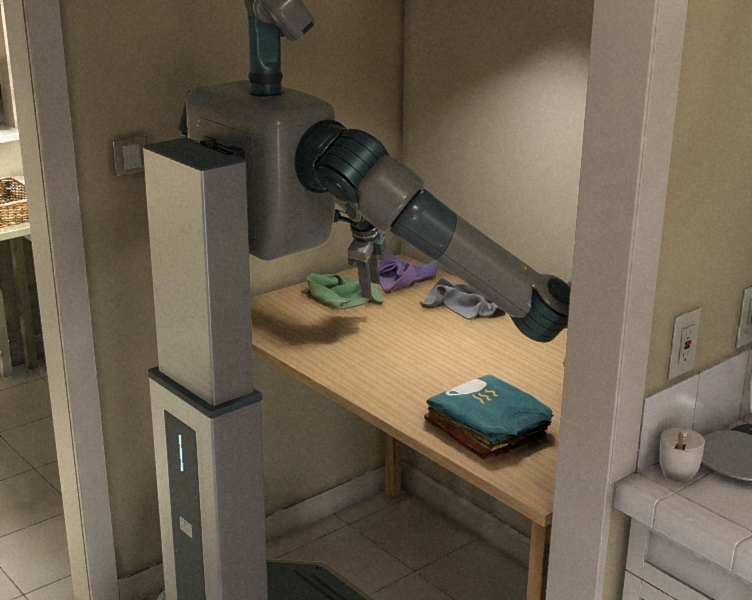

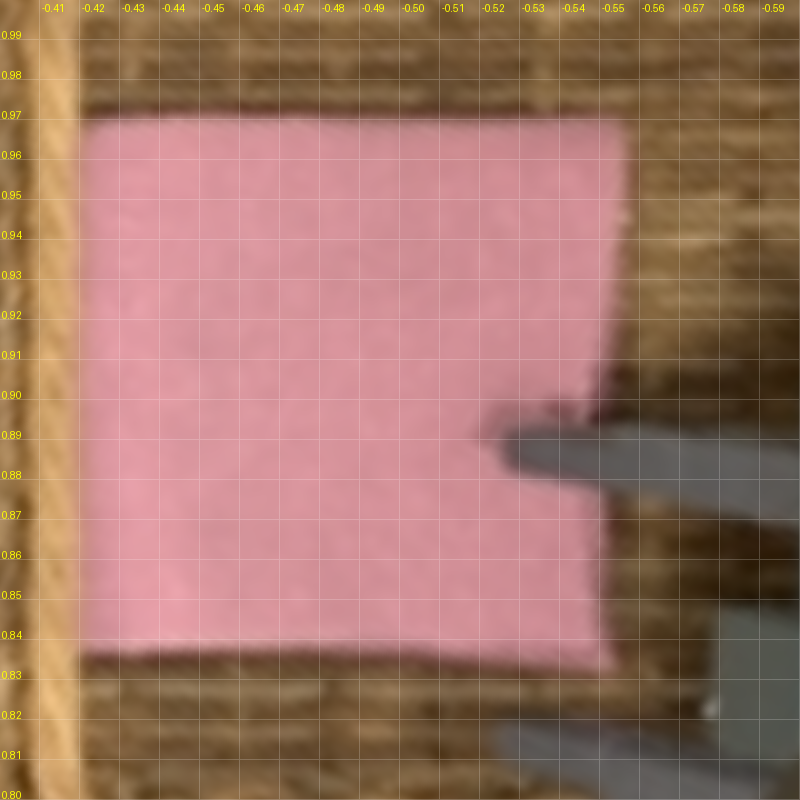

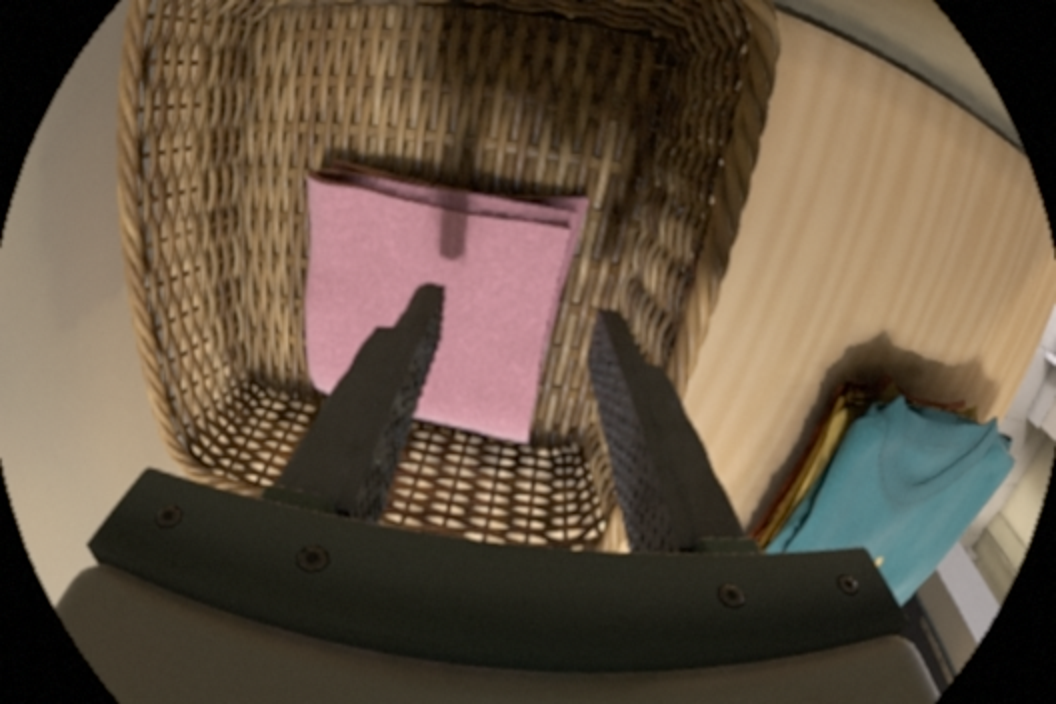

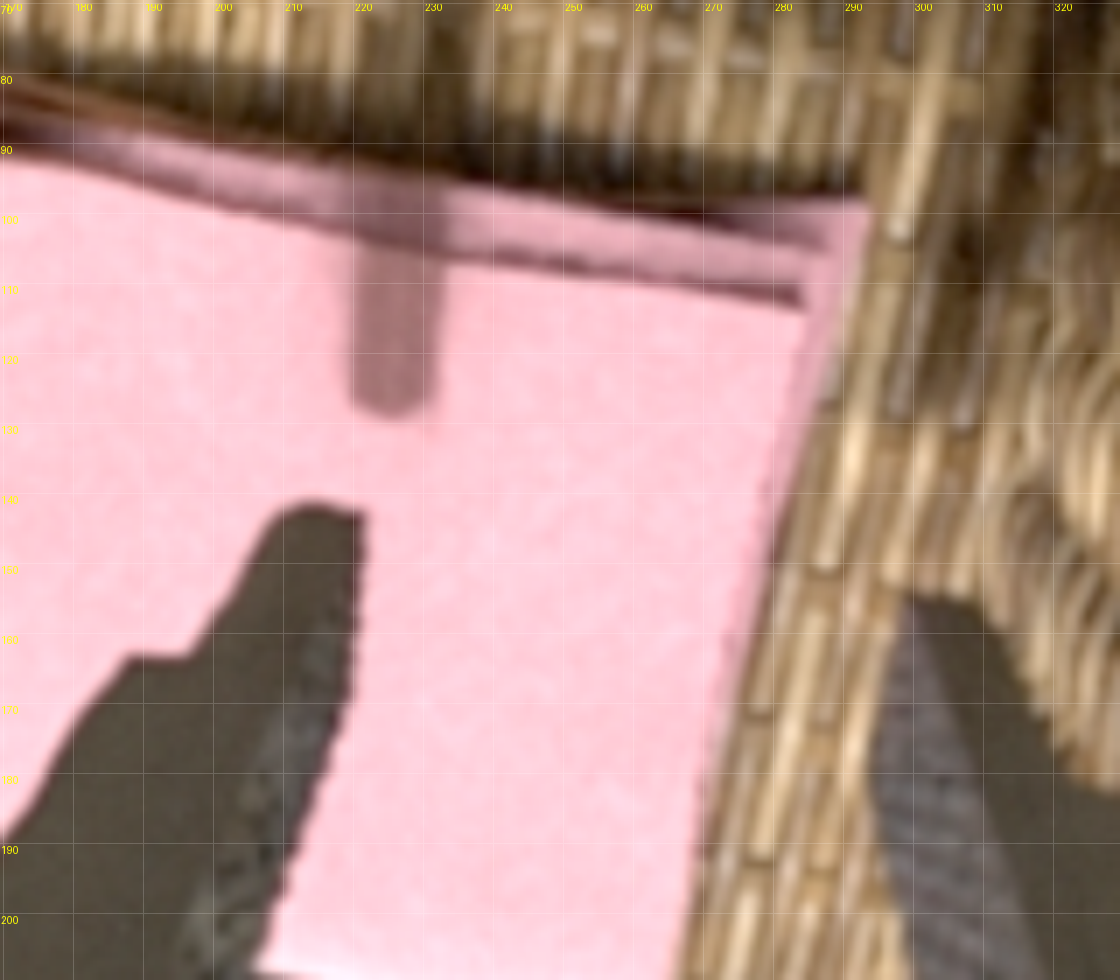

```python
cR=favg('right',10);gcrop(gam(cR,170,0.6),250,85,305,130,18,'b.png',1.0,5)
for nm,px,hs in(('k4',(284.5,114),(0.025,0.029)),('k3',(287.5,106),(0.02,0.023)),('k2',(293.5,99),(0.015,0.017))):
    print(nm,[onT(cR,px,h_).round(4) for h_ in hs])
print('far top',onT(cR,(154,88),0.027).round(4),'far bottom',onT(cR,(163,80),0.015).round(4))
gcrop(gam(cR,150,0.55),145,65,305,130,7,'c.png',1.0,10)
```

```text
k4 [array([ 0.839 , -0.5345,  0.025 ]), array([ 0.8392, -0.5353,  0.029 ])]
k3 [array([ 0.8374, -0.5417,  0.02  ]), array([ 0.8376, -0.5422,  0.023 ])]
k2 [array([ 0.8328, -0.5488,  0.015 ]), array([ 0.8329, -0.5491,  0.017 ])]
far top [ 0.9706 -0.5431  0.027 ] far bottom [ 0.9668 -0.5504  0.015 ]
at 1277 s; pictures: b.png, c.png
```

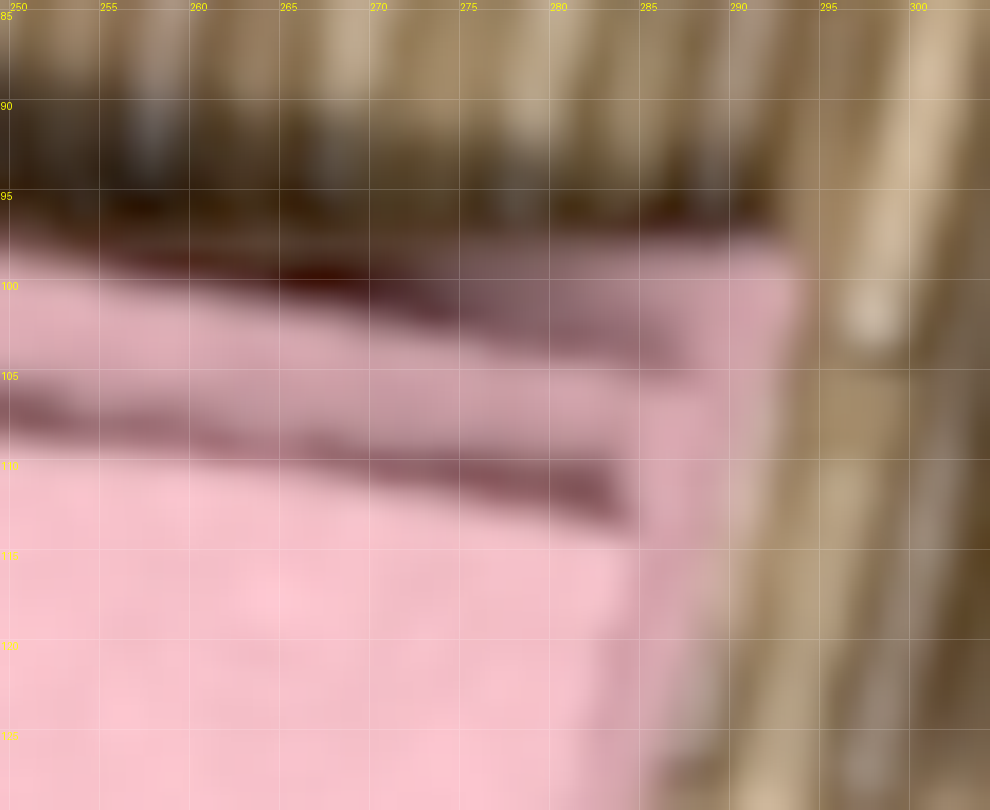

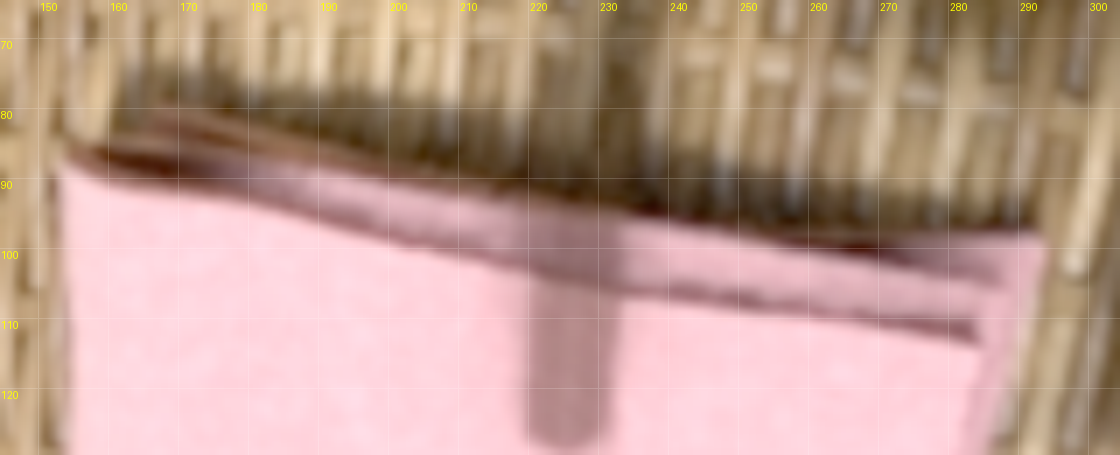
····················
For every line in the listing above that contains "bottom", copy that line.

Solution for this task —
print('far top',onT(cR,(154,88),0.027).round(4),'far bottom',onT(cR,(163,80),0.015).round(4))
far top [ 0.9706 -0.5431  0.027 ] far bottom [ 0.9668 -0.5504  0.015 ]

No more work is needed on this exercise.